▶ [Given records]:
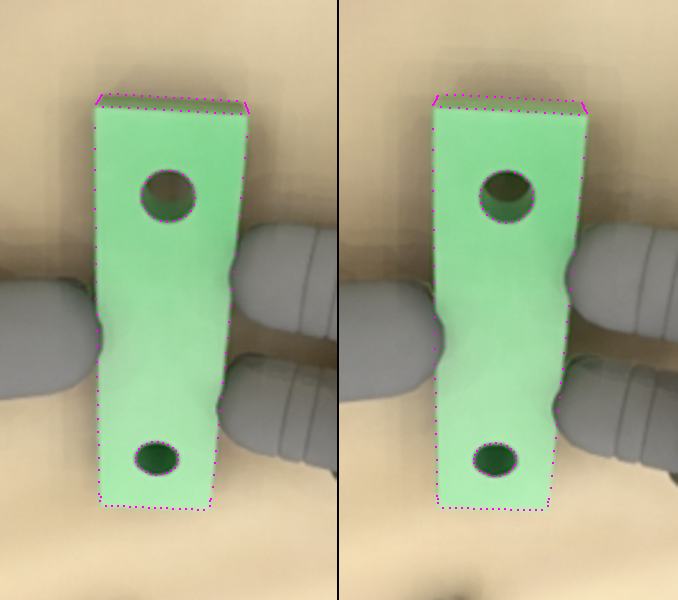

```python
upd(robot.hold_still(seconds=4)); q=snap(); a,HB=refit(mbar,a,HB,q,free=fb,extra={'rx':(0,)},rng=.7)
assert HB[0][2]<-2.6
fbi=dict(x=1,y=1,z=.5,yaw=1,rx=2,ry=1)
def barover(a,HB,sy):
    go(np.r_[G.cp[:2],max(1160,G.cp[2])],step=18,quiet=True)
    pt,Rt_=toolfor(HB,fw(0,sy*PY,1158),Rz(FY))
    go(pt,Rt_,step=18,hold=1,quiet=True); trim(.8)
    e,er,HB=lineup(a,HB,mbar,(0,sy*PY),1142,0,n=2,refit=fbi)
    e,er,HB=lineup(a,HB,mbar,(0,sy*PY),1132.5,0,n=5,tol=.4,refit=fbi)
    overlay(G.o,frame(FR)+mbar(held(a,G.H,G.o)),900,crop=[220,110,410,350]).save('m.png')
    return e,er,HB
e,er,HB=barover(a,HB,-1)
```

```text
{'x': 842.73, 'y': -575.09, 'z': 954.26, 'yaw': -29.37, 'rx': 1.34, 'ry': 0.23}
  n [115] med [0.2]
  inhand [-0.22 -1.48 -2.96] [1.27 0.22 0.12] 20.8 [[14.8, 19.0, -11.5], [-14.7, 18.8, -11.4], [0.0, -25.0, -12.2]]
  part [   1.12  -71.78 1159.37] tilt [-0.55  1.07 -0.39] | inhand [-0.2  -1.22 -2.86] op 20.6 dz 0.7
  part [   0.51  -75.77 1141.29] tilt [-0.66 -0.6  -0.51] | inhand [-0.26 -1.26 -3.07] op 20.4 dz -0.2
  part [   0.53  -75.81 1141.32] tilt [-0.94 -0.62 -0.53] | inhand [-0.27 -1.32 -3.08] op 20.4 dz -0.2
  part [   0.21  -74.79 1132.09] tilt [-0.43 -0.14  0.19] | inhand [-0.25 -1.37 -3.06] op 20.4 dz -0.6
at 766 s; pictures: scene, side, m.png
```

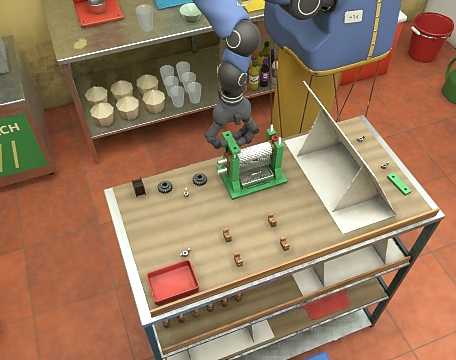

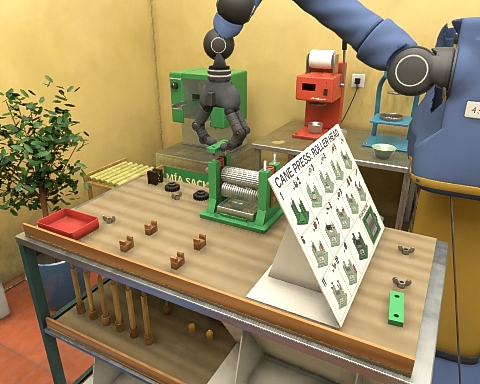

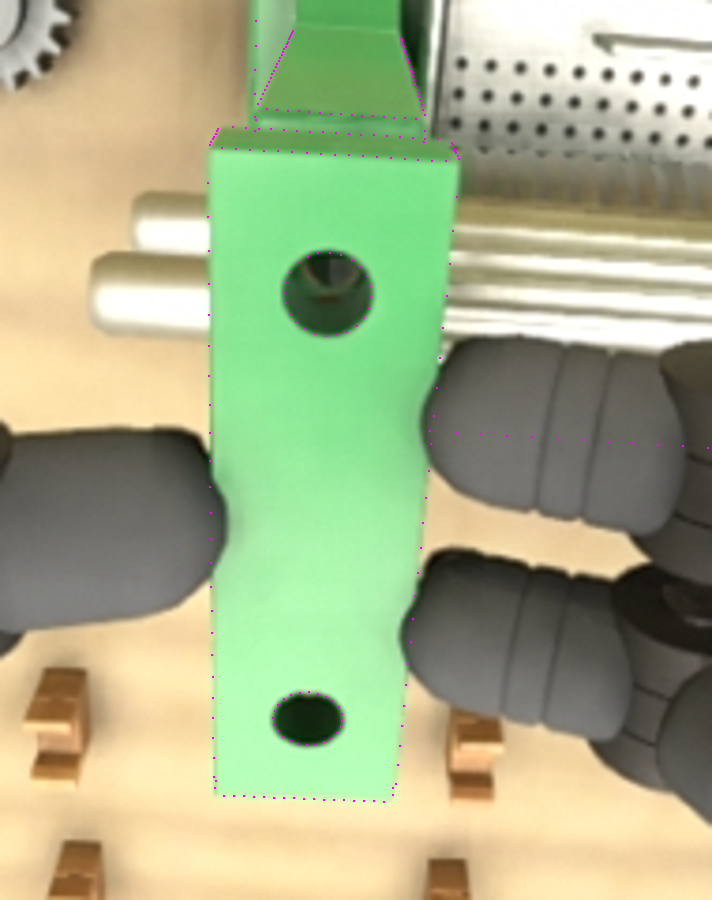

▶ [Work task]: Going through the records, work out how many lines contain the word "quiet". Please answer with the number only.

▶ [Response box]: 2